Эти русские оказались совсем не страшными. Они были обычными людьми, и Карин даже обнаружила, что все они разные. Подполковник Павлов был строг и любил точность. С немецкими инженерами разговаривал только деловым тоном и только о работе: что демонтировать, в какой последовательности, как паковать и как отправлять. И что ставить взамен снятого оборудования и как ставить. Другой подполковник, с очень трудной фамилией, Целищев (Карин так и не освоила ее, говорила Челичев) был добродушен, любил послушать немецкие анекдоты и даже смеялся, когда находил, что анекдот смешной. Капитан Петровский — черноглазый красавец, высокий и широкоплечий, — был застенчив и как бы соблюдал невидимую дистанцию между собой и женщинами в заводоуправлении.

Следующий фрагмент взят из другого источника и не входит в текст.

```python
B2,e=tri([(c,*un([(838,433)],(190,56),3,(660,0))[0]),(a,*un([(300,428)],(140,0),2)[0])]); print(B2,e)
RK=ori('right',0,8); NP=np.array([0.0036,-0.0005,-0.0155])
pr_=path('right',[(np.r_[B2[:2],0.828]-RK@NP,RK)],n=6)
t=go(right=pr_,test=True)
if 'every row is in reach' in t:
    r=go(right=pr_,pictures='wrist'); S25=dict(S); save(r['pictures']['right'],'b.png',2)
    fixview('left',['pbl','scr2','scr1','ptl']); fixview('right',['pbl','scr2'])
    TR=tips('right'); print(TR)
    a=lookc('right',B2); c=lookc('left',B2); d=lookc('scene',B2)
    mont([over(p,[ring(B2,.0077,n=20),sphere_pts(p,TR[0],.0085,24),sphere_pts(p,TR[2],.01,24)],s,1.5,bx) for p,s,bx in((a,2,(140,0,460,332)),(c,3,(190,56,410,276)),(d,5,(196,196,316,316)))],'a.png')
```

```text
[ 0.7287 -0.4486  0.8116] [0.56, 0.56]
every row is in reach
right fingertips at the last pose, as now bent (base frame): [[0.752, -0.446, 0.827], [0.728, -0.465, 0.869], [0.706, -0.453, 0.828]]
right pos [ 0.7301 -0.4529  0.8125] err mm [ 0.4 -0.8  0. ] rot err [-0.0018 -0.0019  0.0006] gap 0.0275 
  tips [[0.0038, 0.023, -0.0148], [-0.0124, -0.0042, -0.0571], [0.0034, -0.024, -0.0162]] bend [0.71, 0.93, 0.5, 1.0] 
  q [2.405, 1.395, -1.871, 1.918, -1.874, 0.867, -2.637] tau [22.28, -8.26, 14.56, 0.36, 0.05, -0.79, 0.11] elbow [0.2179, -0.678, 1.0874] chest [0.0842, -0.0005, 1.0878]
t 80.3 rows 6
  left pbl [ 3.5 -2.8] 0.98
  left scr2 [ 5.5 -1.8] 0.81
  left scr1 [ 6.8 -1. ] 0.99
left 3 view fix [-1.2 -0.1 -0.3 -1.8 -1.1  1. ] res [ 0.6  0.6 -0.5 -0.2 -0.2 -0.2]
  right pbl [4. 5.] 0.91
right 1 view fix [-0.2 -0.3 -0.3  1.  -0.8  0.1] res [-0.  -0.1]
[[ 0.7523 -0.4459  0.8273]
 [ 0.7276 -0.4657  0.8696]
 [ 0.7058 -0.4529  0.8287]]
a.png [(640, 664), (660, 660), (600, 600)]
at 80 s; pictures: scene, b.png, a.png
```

Карин и другие работницы удивлялись, почему этот человек, который безусловно имел бы успех у женщин, ведет себя так? Объяснил ей подполковник Целищев: оказалось, что четыре года назад, уходя на войну, Петровский оставил дома, где-то в Сибири, невесту, и он, — подумать только! — хранит ей верность! В душе Карин что-то шевельнулось — смесь удивления и симпатии к этому русскому...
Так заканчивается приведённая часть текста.